Осенняя паутина - страница 23

стр.

— А я? Разве я не могу этого сделать? Тем более, что она спит. Все уже спят. Очень поздно. Мы одни в целом доме.

Последние слова её наполнили его сердце новым смятеньем и тревогой.

— Вы мне не доверяете. Вы меня совсем не любите.

И она села к нему на кровать и проводила нежной ладонью по его шее, пробуя, нет ли на ней влаги; расстегнула ворот рубахи, и её рука уже касалась его груди...

От этих прикосновений огненные искры, враждебный и вместе с тем непреодолимые, призывно задрожали в его крови. Теперь он уже знал наверное, что все кончено, и не смел и не мог противиться.

Она совсем низко наклонилась своим лицом к его лицу, так что он уже чувствовал её дыхание... губы её покрыли его губы, и какой-то радужный смерч захватил его и закружил в стремительном, буйном движении.

VII

Прошли часы короткой ночи. Наступил новый день. Серым, ещё неуверенным светом наполнил он сумрак комнаты сквозь щели ставней.

Ещё свеча горела на исходе, но пламя её уже утратило всякий смысл и представлялось холодным и ненужным.

Уже обессиленная исступлёнными ласками, но все ещё неутолённая, она говорила ему:

— Ты меня не любишь... Ты меня не хочешь больше любить...

И обхватывала его объятиями, как птица крыльями.

Зубы его стучали от ужаса, или, может быть, у него снова начиналась лихорадка. Между тем близость её пышного тела, её щекочущие поцелуи опять возбуждали его желания. То приливали, то отливали... И ему хотелось впиться в неё зубами, кусать и царапать её.

Он закрыл глаза, но в ту же минуту снова чувствовал, как её проникающие поцелуи пылали в нем.
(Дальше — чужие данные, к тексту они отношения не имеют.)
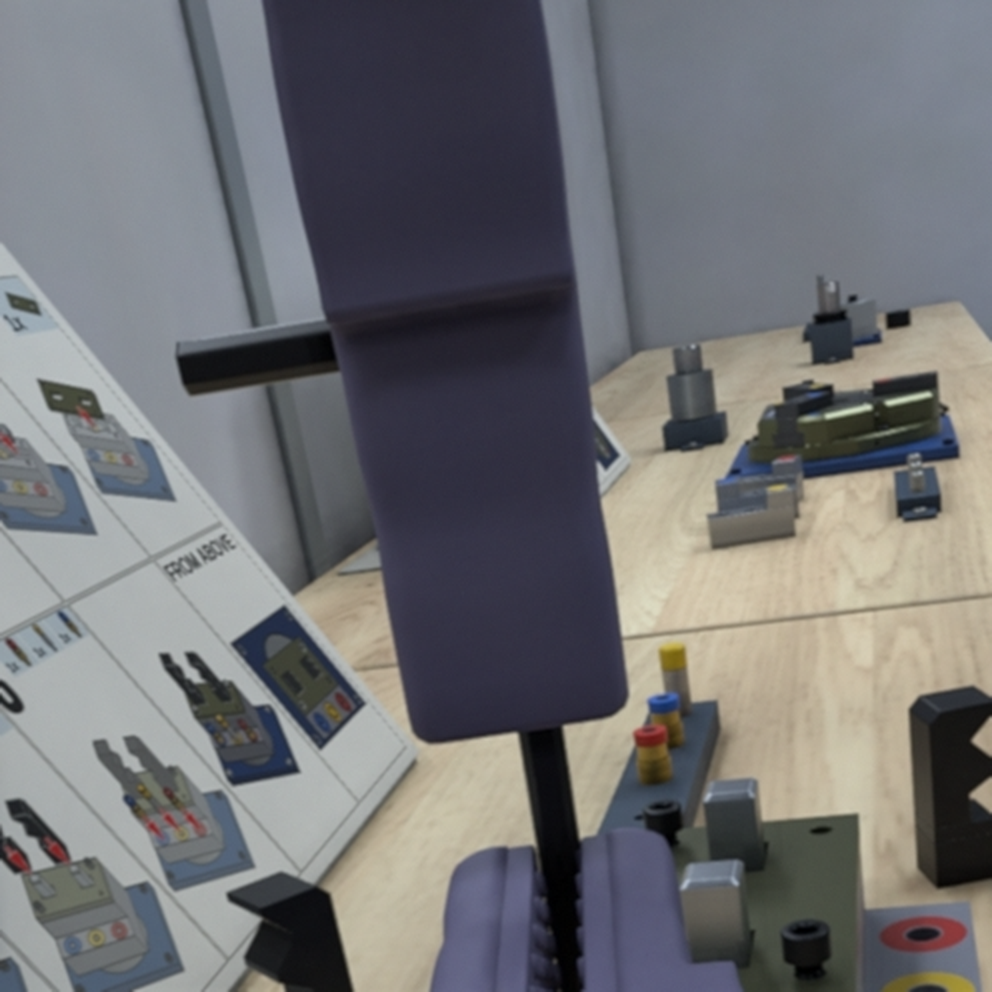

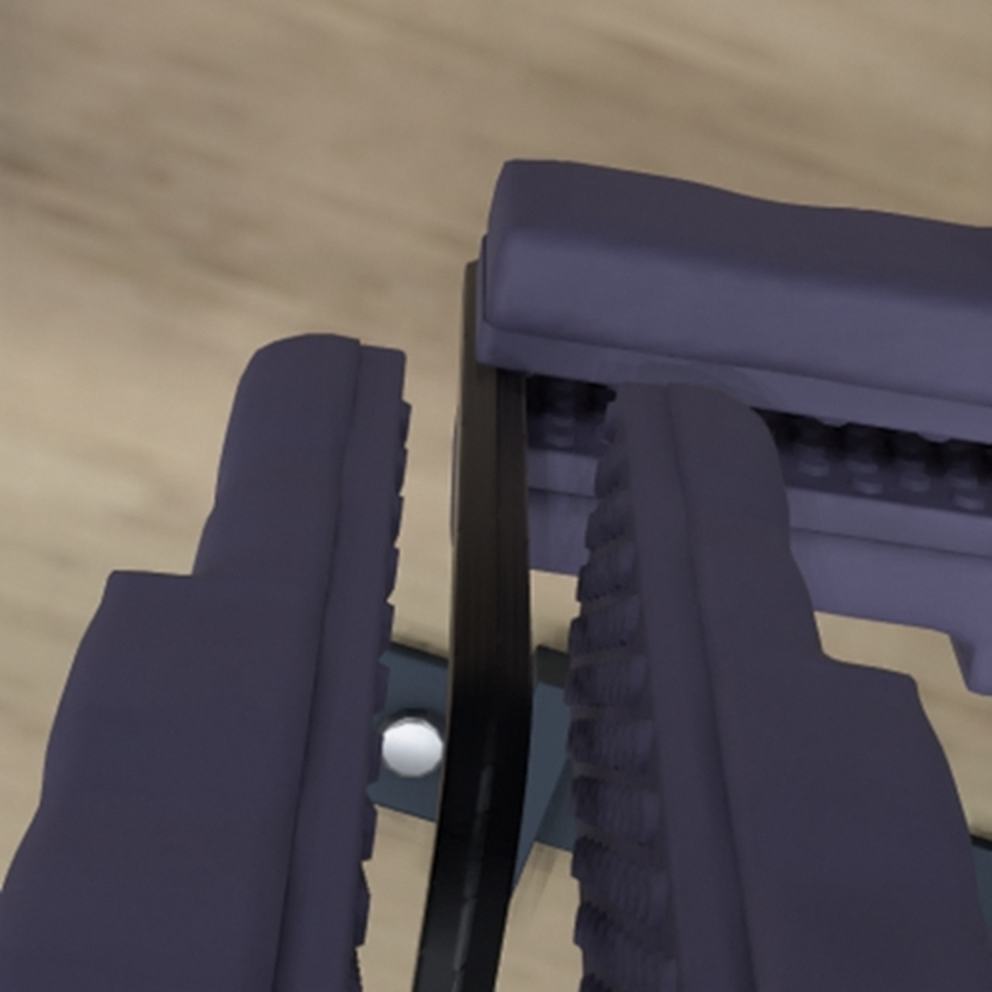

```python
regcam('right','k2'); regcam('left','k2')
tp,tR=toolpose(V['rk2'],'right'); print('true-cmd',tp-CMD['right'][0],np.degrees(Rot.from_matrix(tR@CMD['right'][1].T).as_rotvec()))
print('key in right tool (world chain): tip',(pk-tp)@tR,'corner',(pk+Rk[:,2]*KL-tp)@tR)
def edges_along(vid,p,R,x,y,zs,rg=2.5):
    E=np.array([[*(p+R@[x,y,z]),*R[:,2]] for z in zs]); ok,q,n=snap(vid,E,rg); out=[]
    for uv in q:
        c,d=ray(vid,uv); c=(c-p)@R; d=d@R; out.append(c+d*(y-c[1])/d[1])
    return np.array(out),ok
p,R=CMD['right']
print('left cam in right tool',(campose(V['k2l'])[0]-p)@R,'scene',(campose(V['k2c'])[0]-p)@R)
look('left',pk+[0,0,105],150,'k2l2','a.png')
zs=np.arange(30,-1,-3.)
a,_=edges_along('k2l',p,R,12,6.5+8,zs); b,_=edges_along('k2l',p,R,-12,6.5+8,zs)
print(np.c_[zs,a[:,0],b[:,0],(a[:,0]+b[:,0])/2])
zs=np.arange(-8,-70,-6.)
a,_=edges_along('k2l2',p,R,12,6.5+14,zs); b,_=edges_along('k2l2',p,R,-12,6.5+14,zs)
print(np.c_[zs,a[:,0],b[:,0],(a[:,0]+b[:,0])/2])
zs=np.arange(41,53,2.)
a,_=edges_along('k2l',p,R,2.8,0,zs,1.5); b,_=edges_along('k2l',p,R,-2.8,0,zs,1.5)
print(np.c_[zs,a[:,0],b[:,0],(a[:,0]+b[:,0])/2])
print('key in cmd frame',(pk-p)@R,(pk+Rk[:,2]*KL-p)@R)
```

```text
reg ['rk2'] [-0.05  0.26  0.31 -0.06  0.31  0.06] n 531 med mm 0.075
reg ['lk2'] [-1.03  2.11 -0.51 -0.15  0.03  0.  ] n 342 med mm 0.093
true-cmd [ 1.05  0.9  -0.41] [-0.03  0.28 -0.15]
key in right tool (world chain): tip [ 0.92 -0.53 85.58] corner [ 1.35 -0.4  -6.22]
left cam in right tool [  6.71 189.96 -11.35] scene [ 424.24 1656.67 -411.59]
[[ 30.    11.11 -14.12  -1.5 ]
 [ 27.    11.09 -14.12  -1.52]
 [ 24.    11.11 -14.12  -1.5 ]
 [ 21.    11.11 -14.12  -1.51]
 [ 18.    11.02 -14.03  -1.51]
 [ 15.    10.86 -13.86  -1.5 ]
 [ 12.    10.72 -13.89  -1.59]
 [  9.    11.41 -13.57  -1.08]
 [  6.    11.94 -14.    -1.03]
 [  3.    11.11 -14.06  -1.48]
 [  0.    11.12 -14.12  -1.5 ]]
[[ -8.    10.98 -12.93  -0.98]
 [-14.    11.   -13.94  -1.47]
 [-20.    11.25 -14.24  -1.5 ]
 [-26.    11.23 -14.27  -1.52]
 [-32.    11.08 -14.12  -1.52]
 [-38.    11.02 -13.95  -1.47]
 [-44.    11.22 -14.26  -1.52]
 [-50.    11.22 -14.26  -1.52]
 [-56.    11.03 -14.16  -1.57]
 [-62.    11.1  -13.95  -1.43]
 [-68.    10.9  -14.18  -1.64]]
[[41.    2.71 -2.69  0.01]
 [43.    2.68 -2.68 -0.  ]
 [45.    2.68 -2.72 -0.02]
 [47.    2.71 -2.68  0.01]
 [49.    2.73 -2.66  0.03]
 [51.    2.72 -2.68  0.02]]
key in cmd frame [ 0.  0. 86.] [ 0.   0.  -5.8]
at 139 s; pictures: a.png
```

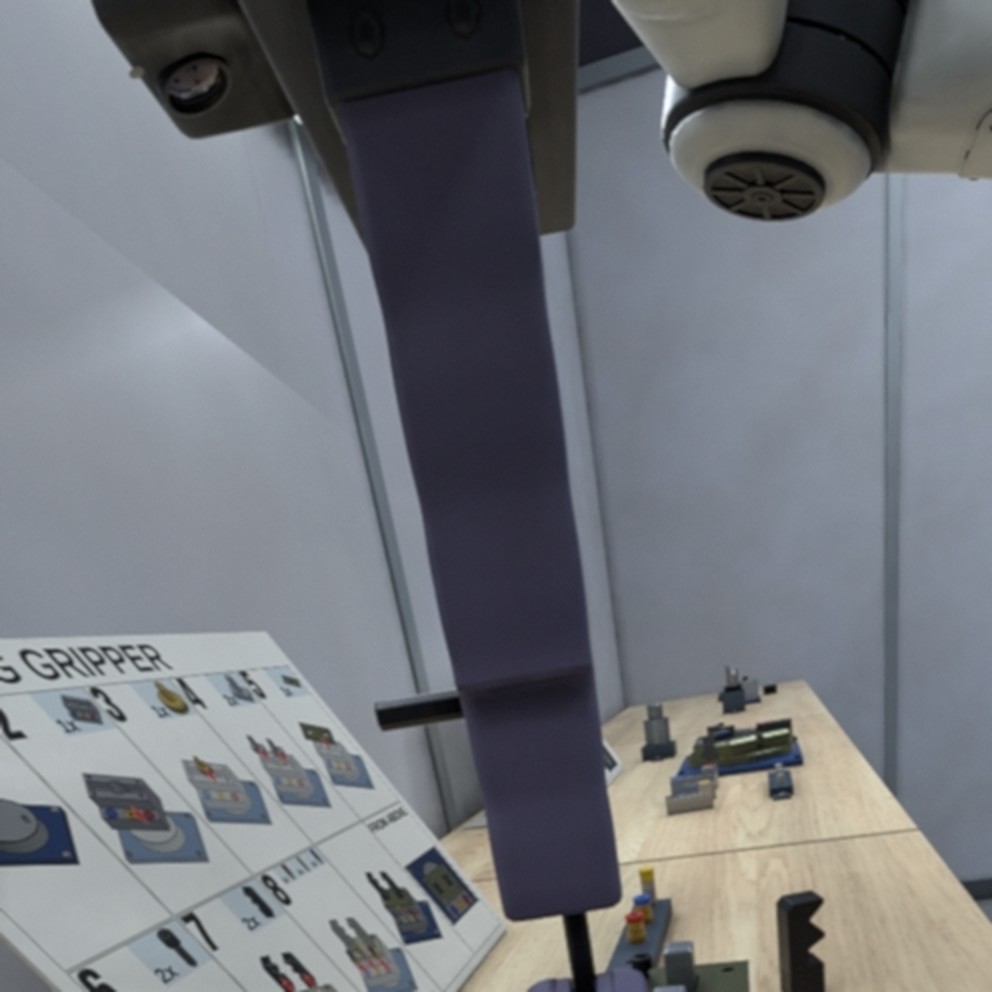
Больше, чем к ней, он начинал чувствовать отвращение к самому себе. Бессильно и безвольно рыдающее раскаяние билось внутри и требовало исхода.

На этот раз он долго противился её желаниям. Она ласкалась к нему, как кошка, и присасывалась к его губам с длительными, впивающимися в кровь поцелуями, возбуждавшими ещё большее ожесточение и упорство, вместе с иссушающей жадностью страсти.
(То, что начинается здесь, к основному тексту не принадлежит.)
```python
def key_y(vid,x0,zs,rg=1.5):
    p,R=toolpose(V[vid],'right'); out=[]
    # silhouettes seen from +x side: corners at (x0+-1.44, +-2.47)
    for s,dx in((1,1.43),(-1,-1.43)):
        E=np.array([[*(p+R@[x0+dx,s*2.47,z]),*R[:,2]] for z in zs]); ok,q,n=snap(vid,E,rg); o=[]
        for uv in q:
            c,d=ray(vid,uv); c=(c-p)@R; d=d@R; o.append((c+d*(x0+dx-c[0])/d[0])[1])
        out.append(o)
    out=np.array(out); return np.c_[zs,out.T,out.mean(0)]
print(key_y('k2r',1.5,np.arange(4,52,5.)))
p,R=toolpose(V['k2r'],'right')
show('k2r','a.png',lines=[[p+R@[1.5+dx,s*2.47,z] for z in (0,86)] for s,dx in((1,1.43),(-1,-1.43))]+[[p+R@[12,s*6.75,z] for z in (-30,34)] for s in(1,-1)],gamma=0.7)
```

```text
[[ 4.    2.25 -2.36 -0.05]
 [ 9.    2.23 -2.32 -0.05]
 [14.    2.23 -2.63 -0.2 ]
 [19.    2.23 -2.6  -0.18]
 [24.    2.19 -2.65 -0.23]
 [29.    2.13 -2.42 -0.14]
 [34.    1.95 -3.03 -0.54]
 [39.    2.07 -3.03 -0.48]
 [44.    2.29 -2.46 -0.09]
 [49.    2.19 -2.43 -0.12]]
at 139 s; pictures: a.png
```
Открывая глаза, он видел нежное пламя свечи и мутный, начинающийся рассвет, укоряющий и безмолвный, кроткий, как та, которую он так низко предал в эту ночь.

Его упорство все более раздражало её.

— Ты меня не любишь... Не хочешь больше любить бессмысленно повторяла она одни и те же слова. — Не хочешь больше любить... больше любить... лю-бить...

Он снова закрыл глаза и упал на жаркую зыбкую волну, в которой терялось все его существо. Жадное ожесточение овладевало им безудержными приливами.

Руки так сильно начали сжимать её, что она вскрикивала, вдавливая головой подушку с напрягшейся шеей, все же нежно белой посреди золотистых волос.

Эта шея возбуждала в нем желание впиться в неё зубами. Лишь только он её коснулся, она сделала судорожное движение всем телом, но все ещё не понимала настоящего, и боль только сильнее разжигала её страсть.

Он страшно испугался, что она вырвется, и стиснул её ещё сильнее, и шеей своей прижал её шею к подушке.

Она забилась. Подушка от её движения закрыла ей половину лица: подбородок, рот.

Но тут глаза его встретили её глаза, все ещё беззаветно-доверчивые и счастливо-страстные.

Ярость упала. Силы покинули его.

Если бы она испугалась... стала бороться с ним!..

Но этот доверчивый взгляд... Он не мог. Сердце билось, как загнанный в угол мышонок; а она, разметавшаяся, изнеможённая, все ещё тяжело дыша, сквозь застывшую улыбку, еле пропускала слова:

— О, какой ты безумный... Безумный мальчик... Чуть не задушил меня... мой мальчик... мальчик мой...

Держа его руку в своей руке, она дышала все ровнее. Слова путались... ресницы слабо вздрагивали, и только улыбка не сходила с её пересохших губ.

Она заснула.

Он дёрнул свою руку, она не просыпалась.

Обнажённое упругое тело её даже не пошевелилось и казалось скользким, как тело змеи.

Он содрогнулся от ужаса и ненависти к себе.

Он хотел убить её? Но разве он не бесконечно хуже, не презреннее её!

Издалека на него взглянули другие глаза. Он весь сжался, точно хотел спрятаться от них. Потом вдруг выпрямился, ахнул от озарившей его мысли и стал искать глазами по комнате.

Увидел обнажённое тело, и уже без всякой злобы, почти машинально прикрыл её простыней.